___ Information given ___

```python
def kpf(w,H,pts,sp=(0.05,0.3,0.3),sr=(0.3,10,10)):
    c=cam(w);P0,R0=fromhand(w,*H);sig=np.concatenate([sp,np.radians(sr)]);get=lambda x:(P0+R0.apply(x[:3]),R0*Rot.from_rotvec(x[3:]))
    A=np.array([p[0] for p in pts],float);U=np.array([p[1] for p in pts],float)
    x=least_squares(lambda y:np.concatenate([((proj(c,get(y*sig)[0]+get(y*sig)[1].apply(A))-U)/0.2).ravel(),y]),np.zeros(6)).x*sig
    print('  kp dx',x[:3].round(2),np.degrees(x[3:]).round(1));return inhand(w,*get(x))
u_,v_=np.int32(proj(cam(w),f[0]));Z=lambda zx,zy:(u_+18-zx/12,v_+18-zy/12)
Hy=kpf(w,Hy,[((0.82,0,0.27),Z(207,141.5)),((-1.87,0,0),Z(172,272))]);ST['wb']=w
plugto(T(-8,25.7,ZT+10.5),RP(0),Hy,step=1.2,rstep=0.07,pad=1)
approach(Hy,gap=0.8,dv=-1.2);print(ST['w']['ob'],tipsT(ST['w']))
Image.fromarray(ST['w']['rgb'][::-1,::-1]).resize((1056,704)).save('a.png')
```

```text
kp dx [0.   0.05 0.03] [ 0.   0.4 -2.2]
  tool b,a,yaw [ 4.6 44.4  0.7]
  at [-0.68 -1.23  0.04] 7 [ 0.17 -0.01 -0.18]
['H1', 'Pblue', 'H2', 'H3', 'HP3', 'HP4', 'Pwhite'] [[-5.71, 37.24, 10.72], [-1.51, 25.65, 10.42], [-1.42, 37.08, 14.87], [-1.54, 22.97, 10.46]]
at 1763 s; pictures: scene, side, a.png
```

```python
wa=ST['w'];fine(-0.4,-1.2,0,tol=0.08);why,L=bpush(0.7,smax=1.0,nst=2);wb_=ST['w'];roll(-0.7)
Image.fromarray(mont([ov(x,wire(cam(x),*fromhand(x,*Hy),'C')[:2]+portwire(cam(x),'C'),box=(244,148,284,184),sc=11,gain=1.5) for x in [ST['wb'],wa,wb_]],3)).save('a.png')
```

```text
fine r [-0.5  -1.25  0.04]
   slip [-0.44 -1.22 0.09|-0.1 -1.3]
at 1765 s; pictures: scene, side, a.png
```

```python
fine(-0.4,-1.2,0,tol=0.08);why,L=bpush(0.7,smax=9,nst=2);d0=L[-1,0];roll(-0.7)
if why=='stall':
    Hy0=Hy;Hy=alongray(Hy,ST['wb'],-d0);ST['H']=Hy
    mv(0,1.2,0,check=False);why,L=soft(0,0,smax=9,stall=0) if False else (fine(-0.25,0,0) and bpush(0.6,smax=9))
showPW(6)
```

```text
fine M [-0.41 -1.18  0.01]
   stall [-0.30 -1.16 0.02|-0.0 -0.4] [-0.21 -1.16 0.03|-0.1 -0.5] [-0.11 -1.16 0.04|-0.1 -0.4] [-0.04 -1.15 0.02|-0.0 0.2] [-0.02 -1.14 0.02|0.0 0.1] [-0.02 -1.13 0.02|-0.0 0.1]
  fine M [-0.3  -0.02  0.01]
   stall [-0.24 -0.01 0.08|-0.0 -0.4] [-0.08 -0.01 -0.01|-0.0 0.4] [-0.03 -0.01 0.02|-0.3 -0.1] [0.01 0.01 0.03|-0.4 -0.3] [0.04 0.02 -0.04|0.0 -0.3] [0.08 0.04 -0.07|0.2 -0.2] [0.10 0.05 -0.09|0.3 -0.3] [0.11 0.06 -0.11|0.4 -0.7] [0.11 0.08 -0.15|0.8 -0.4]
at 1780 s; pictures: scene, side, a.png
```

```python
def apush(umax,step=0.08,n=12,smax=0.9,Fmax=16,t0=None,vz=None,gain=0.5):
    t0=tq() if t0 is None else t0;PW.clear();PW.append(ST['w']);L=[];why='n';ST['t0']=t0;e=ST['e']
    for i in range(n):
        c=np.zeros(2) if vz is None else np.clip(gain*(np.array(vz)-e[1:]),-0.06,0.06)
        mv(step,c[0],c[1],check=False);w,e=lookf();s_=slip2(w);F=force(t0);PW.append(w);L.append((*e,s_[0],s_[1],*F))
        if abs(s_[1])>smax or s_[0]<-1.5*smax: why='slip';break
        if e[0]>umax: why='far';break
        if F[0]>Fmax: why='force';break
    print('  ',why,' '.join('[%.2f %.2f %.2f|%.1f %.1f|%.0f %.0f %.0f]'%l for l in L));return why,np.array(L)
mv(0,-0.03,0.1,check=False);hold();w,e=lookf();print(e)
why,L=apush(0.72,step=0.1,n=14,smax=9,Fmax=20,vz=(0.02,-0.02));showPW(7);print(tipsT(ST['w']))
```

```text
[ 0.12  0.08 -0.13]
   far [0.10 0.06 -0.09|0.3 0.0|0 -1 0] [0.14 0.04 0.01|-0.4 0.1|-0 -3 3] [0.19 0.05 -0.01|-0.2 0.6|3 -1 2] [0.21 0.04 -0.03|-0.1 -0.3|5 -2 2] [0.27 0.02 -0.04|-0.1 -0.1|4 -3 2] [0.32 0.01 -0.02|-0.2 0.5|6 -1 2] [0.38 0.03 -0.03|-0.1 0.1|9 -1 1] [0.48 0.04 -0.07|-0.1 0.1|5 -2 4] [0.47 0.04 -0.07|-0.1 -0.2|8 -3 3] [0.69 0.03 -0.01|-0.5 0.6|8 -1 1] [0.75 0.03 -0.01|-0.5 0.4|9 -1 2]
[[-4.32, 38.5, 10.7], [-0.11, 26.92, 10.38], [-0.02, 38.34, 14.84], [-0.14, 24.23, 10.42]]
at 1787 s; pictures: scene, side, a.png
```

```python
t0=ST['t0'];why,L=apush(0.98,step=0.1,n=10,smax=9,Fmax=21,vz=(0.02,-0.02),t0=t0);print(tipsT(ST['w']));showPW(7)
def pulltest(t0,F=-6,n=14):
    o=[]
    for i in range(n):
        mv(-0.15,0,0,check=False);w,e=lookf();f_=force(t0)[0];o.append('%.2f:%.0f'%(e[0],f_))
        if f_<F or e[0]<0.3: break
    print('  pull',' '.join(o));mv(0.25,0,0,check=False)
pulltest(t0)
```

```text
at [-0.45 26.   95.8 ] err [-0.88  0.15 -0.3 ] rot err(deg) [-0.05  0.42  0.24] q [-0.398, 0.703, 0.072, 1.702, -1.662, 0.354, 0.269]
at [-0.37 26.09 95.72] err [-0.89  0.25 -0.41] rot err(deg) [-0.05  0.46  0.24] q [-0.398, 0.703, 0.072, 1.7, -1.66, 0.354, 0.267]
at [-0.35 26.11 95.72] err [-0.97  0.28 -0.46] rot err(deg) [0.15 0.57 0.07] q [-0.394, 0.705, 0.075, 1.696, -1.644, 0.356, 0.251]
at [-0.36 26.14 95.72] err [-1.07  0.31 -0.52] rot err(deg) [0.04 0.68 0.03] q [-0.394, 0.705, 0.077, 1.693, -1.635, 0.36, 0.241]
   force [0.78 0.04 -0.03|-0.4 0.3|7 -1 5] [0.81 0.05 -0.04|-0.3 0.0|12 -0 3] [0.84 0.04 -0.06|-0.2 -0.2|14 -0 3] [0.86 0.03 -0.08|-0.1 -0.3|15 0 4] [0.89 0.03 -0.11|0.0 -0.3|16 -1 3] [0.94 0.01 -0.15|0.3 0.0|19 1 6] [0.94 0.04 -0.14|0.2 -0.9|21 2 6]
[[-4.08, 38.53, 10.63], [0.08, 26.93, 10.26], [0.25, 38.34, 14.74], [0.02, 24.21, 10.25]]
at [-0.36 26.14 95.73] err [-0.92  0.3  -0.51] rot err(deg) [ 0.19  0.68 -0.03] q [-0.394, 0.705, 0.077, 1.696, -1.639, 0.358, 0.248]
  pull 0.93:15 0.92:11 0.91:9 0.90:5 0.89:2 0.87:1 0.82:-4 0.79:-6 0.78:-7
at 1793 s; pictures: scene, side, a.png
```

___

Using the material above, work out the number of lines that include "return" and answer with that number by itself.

2